Seng Fong’s shares opened at 74 sen and subsequently fell as low as 66.5 sen, down 11% from its IPO price. The stock later recouped some losses and settled 7.5 sen or 10% lower at 67.5 sen on its maiden trading day, for a market capitalisation of RM350.3 million. A total of 97.59 million shares were traded.

The decline contrasts with several recent listings which saw positive debuts, including Orgabio Holdings Bhd, which closed 9.7% above its IPO price of 31 sen on its first day of trading, as well as SFP Tech, which saw a whopping 123% increase in its share price during its debut.

Other new listings which ended their first day of trading below their IPO price include YX Precious Metal Bhd (down 3.6%) and Unitrade Industries Bhd (down 6.3%).

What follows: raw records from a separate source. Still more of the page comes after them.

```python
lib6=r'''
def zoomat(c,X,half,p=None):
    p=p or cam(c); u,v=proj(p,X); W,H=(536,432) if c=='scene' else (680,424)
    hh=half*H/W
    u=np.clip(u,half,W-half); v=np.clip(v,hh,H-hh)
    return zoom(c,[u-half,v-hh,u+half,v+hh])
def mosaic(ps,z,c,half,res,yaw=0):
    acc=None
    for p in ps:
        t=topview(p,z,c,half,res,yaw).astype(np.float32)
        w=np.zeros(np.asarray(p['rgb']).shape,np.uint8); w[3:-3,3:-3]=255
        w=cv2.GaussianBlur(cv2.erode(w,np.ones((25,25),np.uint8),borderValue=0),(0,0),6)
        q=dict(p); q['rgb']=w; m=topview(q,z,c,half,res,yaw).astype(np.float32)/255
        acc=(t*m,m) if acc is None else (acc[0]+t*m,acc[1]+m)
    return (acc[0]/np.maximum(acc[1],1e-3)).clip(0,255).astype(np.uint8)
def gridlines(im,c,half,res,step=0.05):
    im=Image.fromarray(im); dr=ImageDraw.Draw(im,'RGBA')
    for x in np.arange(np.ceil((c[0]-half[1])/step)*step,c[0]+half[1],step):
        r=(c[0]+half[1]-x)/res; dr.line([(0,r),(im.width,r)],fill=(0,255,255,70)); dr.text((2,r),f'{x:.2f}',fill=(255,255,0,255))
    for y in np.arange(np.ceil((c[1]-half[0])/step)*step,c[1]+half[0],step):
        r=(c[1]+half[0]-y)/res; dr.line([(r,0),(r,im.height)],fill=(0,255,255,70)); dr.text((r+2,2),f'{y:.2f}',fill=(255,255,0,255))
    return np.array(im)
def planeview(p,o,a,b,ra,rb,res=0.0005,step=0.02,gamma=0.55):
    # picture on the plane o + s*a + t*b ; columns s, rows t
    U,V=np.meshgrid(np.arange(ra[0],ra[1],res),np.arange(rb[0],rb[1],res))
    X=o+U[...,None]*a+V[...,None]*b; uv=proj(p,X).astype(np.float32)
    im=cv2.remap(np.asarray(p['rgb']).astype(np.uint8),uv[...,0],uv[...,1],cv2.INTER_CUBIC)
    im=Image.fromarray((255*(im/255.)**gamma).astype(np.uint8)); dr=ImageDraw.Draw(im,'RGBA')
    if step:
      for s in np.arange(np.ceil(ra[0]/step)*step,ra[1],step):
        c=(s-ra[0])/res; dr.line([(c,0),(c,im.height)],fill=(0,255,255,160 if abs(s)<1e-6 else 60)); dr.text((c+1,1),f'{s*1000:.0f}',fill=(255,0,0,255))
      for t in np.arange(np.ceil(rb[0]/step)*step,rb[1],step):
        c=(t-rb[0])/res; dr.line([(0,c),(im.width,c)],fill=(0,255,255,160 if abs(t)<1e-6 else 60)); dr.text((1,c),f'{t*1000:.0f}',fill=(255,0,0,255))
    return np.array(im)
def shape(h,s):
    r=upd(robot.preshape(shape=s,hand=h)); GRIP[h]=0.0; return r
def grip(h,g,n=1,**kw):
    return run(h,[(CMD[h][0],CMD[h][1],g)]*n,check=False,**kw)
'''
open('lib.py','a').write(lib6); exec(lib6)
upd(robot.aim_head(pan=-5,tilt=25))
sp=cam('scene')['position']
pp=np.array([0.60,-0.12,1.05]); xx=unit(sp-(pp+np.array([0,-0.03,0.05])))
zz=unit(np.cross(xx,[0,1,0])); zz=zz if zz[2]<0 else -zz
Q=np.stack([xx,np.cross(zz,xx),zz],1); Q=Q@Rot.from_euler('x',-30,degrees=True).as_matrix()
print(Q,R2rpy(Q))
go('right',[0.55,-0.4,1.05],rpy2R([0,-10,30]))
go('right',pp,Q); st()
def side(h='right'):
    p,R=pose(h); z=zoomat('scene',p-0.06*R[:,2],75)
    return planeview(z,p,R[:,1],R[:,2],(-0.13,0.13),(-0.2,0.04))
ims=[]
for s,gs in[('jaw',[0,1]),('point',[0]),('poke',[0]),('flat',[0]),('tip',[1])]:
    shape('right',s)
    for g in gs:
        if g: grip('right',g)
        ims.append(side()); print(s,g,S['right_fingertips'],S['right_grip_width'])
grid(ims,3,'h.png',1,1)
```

Despite the lacklustre share price performance, the group said it foresees increased demand for rubber in view of rising automotive sales as the global economy continues to recover from the lingering effects of the Covid-19 pandemic.

Seng Fong non-independent executive director Jimmy Er Tzer Nam said that as the global economy continues its recovery after the Covid-19 pandemic ends, demand for automotive vehicles and tyres is set to increase.

“Approximately 70% of global natural rubber is used for tyre manufacturing. Block rubber is the main material for tyre manufacturing, which is thereby driven by the automotive industry. We are of the view that the Covid-19 damage is likely to diminish in the near future, and as a result we expect the global economy to recover, which will likely boost sales of automotives and tyres.

“With the increase in vehicle production and sales of automotives, as well as replacement of worn-out tyres, demand for tyres is expected to increase and consequently demand for block rubber will also increase as well,” he said.

For the third quarter ended March 31, 2022 (3QFY22), Seng Fong logged a net profit of RM13.37 million on a quarterly revenue of RM261.94 million.

For the cumulative nine-month period ended March 31, 2022 (9MFY22), the rubber processor and trader of Standard Malaysian Rubber (SMR) Grade and Premium Grade block rubber posted a net profit of RM31.32 million on revenue of RM662.43 million.

Seng Fong posted a net profit of RM34.62 million for FY21, versus RM12.74 million for FY20 and RM14.35 million for FY19. Its FY21 net profit was supported by revenue of RM768.17 million, compared with RM616.43 million for FY20 and RM636.83 million for FY19.

Seng Fong chief financial officer Philip Tan Se Shir noted that the boost in 9MFY22 earnings was underpinned by an increase in gross sales of its premium grade rubber mainly due to increased demand from the tyre manufacturing industry.

He added that the company plans to utilise its initial public offering (IPO) proceeds to part-finance the expansion of its annual production capacity by 17% to 166,000 tonnes by 2023, from 142,000 tonnes currently, to meet the expected further increase in demand for Premium Grade block rubber from the tyre manufacturing industry.

Meanwhile, Tan said that Seng Fong’s cost-plus business model enables the company to pass on higher raw material costs by accordingly increasing prices of its rubber products.

“We apply a cost-plus [business] model — we are selling at a premium and buying at a discount. Any increase in the purchase price of raw material will be passed on to our customers, therefore the selling price moves in tandem with our purchase price of the raw material,” he said.

In a note on Thursday, Hong Leong Investment Bank Research ascribed a fair value (FV) of RM1 to Seng Fong and said the company is currently optimising its capacity by 16.9% driven by increasing demand from China — the world’s largest vehicle market.

“We take comfort in Seng Fong’s cost-plus business model, protecting its gross margin from increasing raw material and distributional costs.

“We derive an FV of RM1 for Seng Fong, based on 11 times FY23 price-earnings ratio, given its healthy balance sheet, stable business model, earnings growth and attractive dividend yield," the research house said.